So here is the letter.
Sunday, Oct. 5, 1913.
My dear friend Tom:
No doubt you must think me a great big baby for the way I acted while in your presence this afternoon. I had no idea that you would call upon me so soon after your release, although I hardly think it would of made any difference whether it had of been a week from this afternoon; I would have acted the same.
The week that I spent working by your side was the most pleasant as well as the most profitable one of my life, and God, how I hated to see you go.
But your lecture this A. M. in chapel was the most wonderful I ever heard. Many was the heart that cried out its thankfulness to God for sending you into us, and many a silent promise was made to the cause for which you gave up a week of your happiness and freedom to solve.

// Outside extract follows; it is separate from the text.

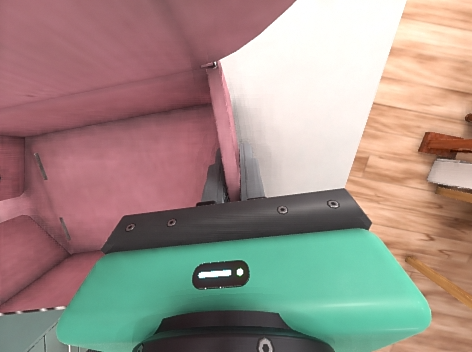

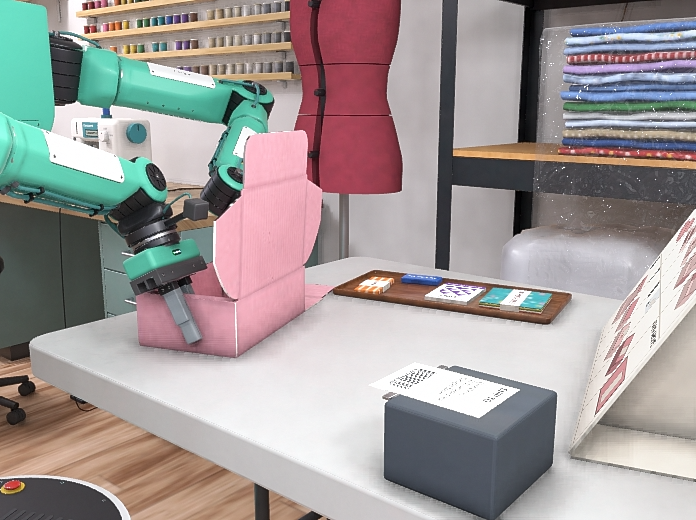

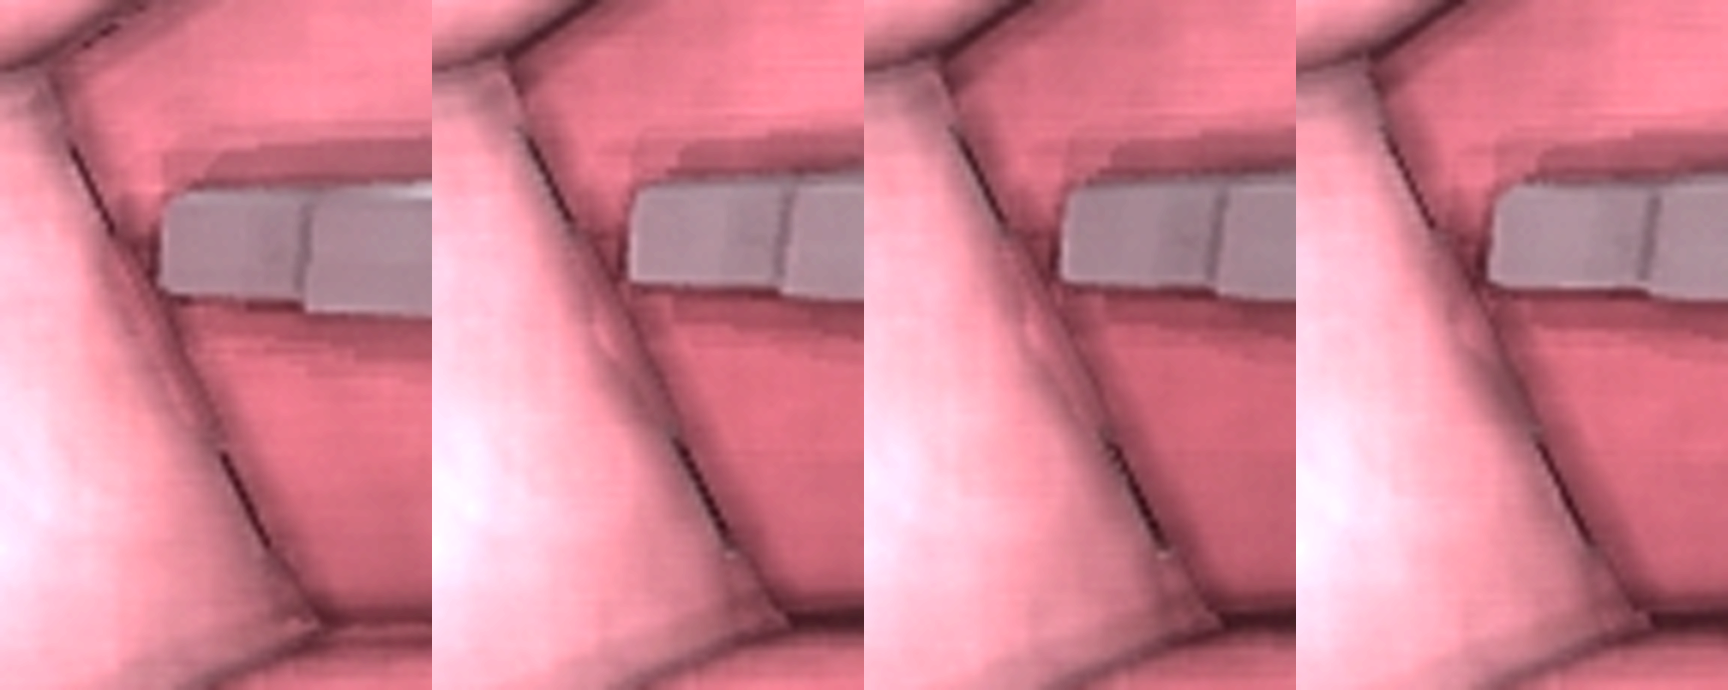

And Tom, you have made a new man of me, and all that I ask and crave for is the chance to assist you in your works. I would willingly remain behind these “sombrous walls” for the rest of my life for this chance. I know and feel that I can do good here, for there are a good many in here that knows me by reputation; and if I could only get them under my thumb and show them that it does not pay to be a gangist or a crook, or a tough in or out of prison. As I told you to-day, I have no self-motive for asking this request; for if successful I know and feel that the reward which awaits you in the hereafter mayhap awaits me also; and I am willing to sacrifice my freedom and my all in order to gain the opportunity of once more meeting face to face and embracing my good, dear mother whom I know is now in Heaven awaiting and praying for me.

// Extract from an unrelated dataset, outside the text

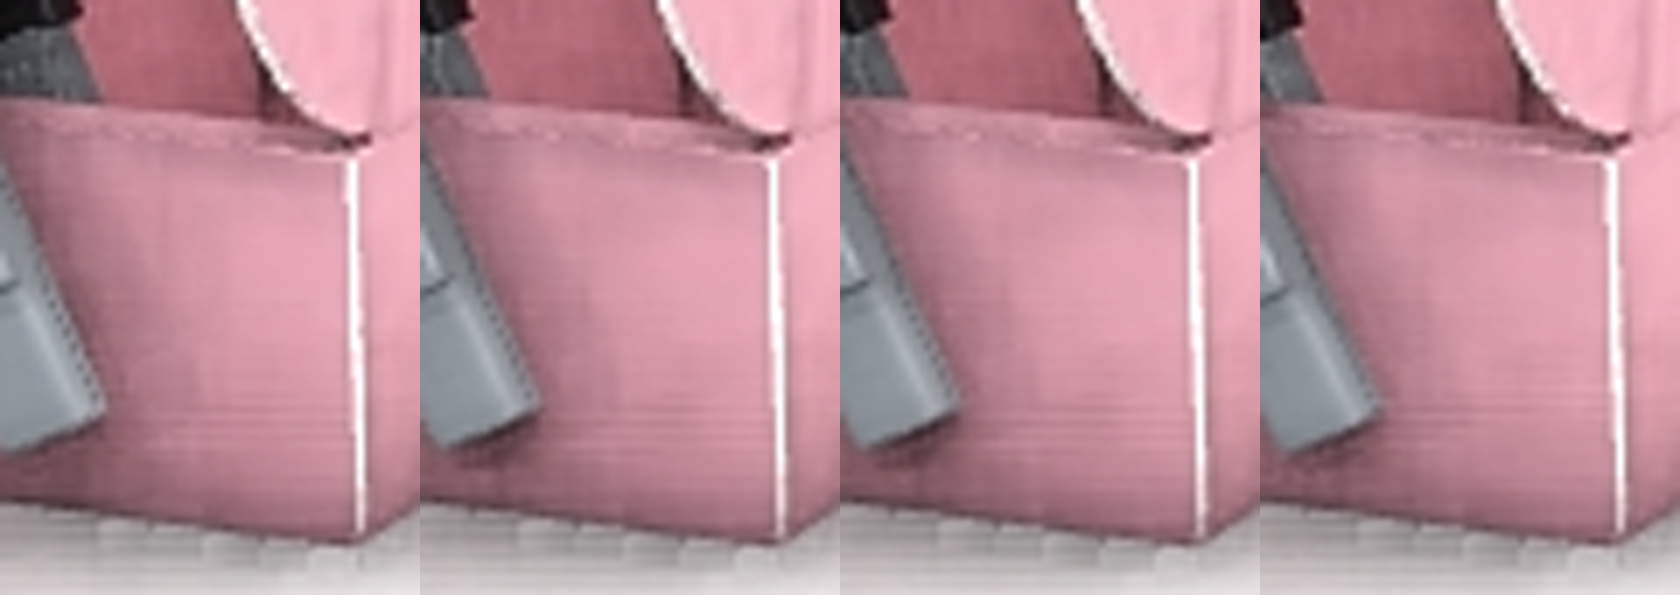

To-morrow, Monday, Oct. 6, I shall request one of the boys in the basket-shop to draw up a resolution pledging our loyalty to your cause; and I shall ask only those who are sincere to sign it. After this has been done I am going to ask our Warden for permission to start a Tom Brown League; its members to be men who have never been punished. Tom, I hope that you and your fellow-commissioners as well as Supt. Riley and Warden Rattigan will approve of this, for I am sure that such a League will bring forth good results. I have associated so many years among the class of men in this prison that I believe them to be part of my very being; and that is why I have so much confidence in the success of a Tom Brown League.
Trusting that God and his blessed Son shall watch over you and yours, and that he may spare and give you and your co-workers strength to carry out your plans, is the sincere wish of one of your boys.